Оливия огляделась. Он быстро подметил, что не изменилось с тех пор. Стены остались того же цвета, их не перекрашивали много лет. Кухонный остров, которым так гордилась Кейт, обшарпанный со всех сторон из-за истерик Адама и ударов нетвердых ног Кирсти. Купили ли они хотя бы стул после ее ухода?
– Не знаю.
– Полагаю, она не знает о… Кирсти.
Она произнесла имя так, словно для нее это было мучением. Впрочем, так оно и было. Он поморщился.
– Она как бы не потрудилась оставить номер телефона, чтобы я держал ее в курсе.
Даже развод они оформили без разговоров – дистанционно, через адвокатов. Все эти годы он изо всех сил старался закрывать глаза на происходившее.
– Я… Прости, я не могу этим сейчас заниматься. Мне нужно… готовить речь.
Он едва сдержал вздох облегчения, найдя наконец подходящий предлог, чтобы выйти. Но, поднявшись наверх, пошел не в кабинет, а повернул налево и толкнул дверь в комнату Кирсти. У него кружилась голова. Кейт! Спустя столько лет!

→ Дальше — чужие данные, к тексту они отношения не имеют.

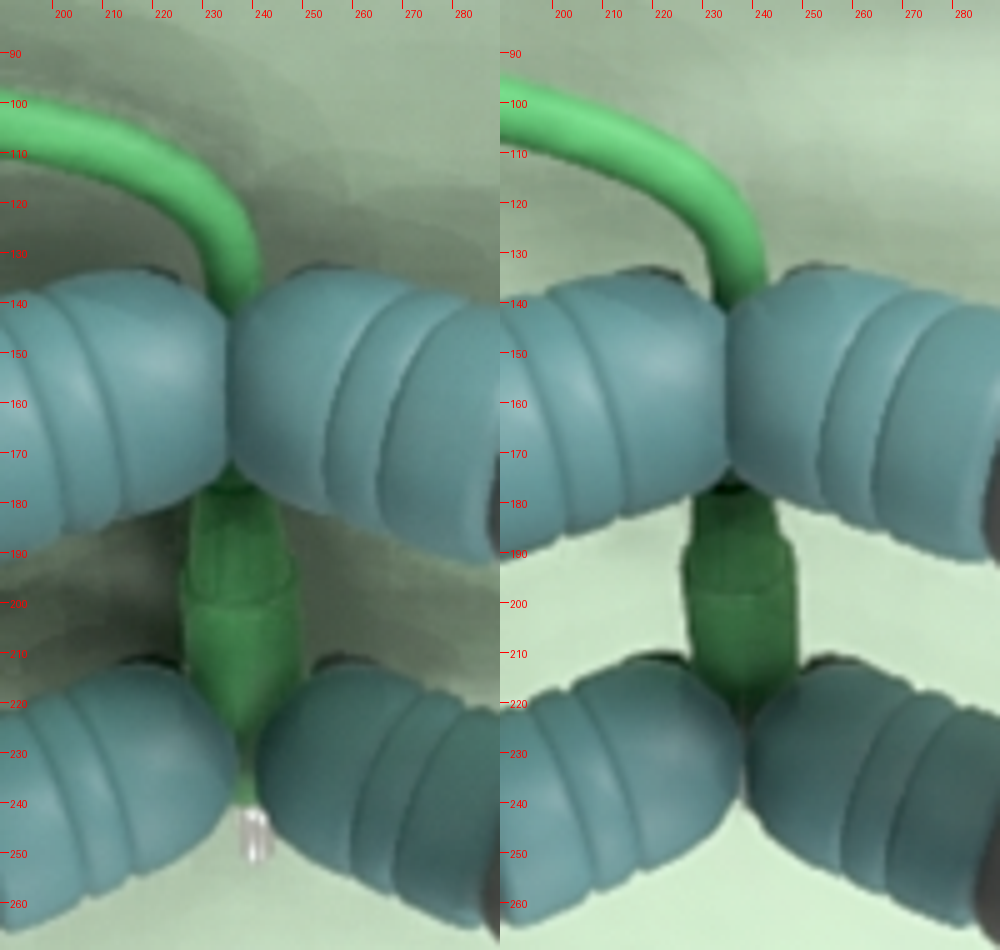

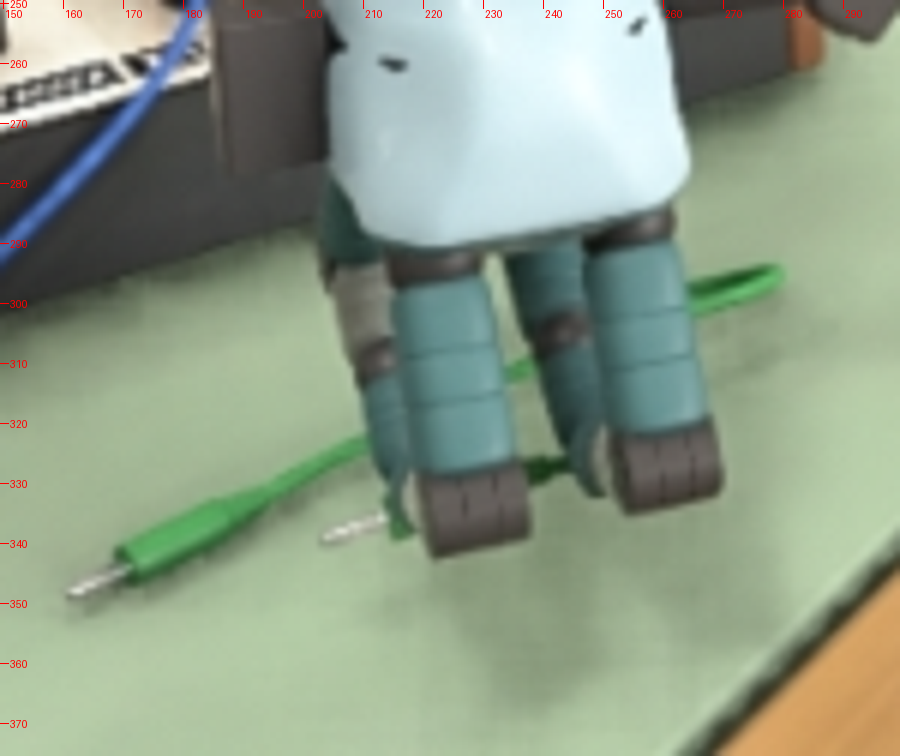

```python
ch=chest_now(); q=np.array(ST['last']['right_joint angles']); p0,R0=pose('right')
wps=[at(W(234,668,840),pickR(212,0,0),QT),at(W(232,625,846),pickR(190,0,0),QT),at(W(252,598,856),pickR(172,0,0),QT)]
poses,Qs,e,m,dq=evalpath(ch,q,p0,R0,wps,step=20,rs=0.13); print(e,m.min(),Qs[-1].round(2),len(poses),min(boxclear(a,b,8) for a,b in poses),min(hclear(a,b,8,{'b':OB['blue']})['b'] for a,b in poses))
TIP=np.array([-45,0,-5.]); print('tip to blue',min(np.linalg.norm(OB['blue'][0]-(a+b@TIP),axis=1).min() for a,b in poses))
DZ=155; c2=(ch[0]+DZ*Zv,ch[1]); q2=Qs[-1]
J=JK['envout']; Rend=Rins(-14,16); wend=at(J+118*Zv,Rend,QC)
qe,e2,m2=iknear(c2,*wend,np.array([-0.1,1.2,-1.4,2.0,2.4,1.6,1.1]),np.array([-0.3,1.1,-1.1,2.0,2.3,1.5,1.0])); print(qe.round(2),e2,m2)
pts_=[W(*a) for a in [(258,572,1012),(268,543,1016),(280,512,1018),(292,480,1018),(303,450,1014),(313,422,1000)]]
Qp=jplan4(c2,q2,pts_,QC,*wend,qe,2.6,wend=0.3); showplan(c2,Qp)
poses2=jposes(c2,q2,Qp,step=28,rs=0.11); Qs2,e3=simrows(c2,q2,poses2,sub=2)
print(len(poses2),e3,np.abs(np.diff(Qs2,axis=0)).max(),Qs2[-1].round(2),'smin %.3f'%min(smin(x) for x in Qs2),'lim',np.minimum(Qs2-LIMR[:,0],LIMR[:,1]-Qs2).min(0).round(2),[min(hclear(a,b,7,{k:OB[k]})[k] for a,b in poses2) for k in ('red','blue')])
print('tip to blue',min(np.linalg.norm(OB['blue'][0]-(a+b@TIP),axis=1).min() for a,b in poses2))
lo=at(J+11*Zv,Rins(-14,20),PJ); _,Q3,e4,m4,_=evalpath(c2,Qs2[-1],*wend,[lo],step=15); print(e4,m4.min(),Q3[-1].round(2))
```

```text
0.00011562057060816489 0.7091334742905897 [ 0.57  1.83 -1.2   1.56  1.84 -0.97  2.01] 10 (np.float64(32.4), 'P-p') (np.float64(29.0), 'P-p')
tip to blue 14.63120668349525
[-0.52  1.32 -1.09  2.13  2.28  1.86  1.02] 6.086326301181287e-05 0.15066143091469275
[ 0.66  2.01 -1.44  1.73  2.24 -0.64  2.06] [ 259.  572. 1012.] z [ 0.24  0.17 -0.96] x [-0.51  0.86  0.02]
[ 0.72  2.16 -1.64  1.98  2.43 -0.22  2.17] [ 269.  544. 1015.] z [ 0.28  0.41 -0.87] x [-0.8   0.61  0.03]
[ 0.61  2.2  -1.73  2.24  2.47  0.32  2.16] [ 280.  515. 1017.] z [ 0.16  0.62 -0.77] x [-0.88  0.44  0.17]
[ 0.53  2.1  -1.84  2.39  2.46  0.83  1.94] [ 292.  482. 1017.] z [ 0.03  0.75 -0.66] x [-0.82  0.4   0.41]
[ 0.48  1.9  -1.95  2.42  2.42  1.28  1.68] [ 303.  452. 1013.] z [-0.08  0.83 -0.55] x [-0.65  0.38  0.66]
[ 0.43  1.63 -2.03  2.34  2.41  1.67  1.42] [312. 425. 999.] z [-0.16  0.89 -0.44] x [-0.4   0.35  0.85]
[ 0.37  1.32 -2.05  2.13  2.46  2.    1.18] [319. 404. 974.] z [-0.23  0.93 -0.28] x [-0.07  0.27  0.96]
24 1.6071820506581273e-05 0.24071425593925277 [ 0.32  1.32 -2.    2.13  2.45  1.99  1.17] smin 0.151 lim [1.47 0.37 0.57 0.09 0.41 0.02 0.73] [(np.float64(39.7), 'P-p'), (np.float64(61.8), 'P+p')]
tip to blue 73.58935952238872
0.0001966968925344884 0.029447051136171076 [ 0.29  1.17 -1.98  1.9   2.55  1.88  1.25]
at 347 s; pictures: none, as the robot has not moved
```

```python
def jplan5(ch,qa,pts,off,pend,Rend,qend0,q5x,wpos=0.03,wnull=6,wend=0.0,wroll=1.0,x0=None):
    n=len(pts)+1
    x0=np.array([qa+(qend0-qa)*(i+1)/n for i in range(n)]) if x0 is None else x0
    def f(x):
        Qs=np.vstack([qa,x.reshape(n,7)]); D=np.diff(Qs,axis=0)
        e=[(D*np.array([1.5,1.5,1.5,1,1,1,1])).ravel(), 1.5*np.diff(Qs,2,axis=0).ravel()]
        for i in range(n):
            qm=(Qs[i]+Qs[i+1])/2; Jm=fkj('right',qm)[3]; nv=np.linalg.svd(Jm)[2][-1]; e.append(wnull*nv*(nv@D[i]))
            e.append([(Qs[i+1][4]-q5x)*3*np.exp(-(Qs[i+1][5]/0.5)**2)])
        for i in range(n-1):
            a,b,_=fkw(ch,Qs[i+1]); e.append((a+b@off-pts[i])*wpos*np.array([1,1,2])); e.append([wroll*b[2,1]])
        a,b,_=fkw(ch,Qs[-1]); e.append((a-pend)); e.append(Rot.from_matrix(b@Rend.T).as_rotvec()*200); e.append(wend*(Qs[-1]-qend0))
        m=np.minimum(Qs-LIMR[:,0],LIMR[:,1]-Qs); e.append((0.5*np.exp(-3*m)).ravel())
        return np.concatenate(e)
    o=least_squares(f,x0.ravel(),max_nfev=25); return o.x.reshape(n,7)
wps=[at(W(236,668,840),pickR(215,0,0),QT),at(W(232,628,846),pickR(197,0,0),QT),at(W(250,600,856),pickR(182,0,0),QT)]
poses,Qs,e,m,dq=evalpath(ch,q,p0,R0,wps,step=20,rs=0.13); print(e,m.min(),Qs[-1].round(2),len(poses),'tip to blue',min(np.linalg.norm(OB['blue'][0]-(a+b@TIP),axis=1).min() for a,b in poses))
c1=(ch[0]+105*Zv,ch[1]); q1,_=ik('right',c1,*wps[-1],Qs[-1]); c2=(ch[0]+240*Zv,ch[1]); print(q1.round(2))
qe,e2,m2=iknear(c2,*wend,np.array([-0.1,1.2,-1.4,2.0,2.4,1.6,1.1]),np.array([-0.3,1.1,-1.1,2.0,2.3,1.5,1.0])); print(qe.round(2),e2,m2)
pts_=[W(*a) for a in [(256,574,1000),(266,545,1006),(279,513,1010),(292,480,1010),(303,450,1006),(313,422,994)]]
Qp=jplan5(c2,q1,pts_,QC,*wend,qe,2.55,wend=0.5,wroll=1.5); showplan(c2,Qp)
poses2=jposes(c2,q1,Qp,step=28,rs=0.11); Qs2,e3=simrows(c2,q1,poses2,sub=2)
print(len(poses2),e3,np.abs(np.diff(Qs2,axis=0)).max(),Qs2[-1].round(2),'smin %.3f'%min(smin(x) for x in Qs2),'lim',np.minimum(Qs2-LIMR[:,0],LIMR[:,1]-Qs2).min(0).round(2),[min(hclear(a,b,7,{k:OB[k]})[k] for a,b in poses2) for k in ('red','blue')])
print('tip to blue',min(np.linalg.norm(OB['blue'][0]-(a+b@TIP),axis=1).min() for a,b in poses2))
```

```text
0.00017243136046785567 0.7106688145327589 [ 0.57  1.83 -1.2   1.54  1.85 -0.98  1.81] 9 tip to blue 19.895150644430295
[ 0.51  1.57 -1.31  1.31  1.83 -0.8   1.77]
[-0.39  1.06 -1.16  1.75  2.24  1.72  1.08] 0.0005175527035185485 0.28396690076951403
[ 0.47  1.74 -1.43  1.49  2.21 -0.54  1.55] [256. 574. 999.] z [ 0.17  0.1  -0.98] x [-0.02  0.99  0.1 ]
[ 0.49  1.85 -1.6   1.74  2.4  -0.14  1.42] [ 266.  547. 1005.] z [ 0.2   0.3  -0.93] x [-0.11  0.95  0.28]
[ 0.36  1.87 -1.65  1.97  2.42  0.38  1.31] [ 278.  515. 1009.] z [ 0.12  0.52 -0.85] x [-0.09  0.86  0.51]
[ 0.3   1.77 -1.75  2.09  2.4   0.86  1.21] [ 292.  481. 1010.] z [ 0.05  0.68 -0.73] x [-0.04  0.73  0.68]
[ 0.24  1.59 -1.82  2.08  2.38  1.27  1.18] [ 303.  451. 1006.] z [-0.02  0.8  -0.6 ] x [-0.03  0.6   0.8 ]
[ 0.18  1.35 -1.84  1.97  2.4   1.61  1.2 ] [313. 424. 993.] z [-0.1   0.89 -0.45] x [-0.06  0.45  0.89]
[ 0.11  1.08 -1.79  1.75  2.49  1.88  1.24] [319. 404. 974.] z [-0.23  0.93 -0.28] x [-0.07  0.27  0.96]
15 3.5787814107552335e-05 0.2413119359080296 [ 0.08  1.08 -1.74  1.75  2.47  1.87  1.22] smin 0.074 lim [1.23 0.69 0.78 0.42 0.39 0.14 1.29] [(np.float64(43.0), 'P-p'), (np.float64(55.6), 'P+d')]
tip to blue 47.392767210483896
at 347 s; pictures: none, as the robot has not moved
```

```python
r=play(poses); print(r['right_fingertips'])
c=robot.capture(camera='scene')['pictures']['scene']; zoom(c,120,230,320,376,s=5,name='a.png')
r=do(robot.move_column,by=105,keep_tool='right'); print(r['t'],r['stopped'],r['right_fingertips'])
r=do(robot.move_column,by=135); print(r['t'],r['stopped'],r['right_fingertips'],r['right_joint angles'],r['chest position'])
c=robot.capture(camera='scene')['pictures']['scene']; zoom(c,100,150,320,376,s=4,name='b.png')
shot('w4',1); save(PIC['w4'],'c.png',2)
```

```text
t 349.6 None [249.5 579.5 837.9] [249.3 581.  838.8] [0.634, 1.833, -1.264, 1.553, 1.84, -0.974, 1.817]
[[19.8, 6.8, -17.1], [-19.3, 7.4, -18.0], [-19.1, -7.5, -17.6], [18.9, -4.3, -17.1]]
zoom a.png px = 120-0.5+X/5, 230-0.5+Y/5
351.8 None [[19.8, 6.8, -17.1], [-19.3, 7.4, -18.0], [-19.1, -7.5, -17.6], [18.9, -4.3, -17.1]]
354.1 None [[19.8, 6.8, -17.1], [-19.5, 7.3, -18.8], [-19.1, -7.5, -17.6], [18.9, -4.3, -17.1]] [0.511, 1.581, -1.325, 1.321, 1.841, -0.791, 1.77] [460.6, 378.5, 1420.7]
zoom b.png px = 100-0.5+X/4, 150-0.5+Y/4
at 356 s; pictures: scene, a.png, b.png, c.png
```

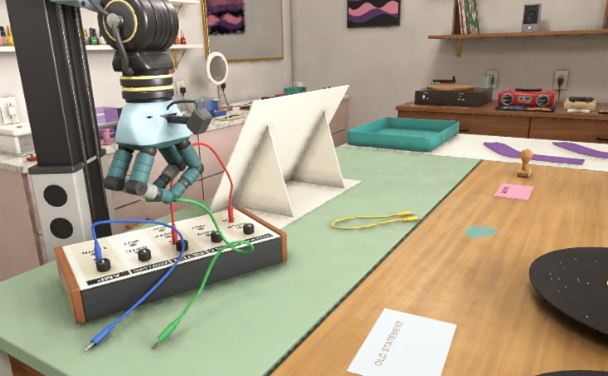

Все еще было непривычно видеть комнату пустой, с голым матрасом, без личика Кирсти за прутьями кровати, то жалобного и мокрого от слез и соплей, то улыбающегося при виде него без очевидных причин, хоть он и никак не мог облегчить ей жизнь. Любящий взгляд, инстинктивный, словно их связывала нить, передававшая ему ее мучительную боль. А Кирсти перенесла слишком много боли для такой малышки. Затхлый запах из комнаты так и не выветрился. Стул Кирсти – неповоротливая конструкция с ремнями на липучках, которые должны были удерживать ее прямо, тяжелая, как обеденный стол, стоял поперек комнаты. Поправив стул, он ощутил укол боли в спине – напоминание о тех годах, когда ему приходилось постоянно поднимать дочь. И тут он понял, что плачет. От слез сдавило горло. Боже… Это уже слишком. Он слишком стар для этого. Для всего этого.
Кейт, 2004 год
После случившегося Оливия стала приходить каждое утро к восьми, после того как Эндрю уходил на поезд. Ее появление, в длинном шарфе и с охапкой самодельных сумок, было бальзамом на душу в трудный день. Она знала то единственное положение, которое уменьшало громкость сумасшедшего воя Кирсти, она умела заставить Адама перестать катать по руке Кейт игрушечную машинку, колеса которой впивались в кожу. Она оставалась до середины дня, потом надевала кардиган и уходила на телестудию работать в вечернюю смену. В свободные от работы вечера – Оливия работала на полставки, и Кейт чувствовала, что она не так уж нуждается в деньгах, – ей хватало терпения дождаться Эндрю, возвращавшегося в девять вечера, накормить его ужином и расспросить об успехах в борьбе с Филом из бухгалтерии по поводу того, что считается допустимыми расходами на обед.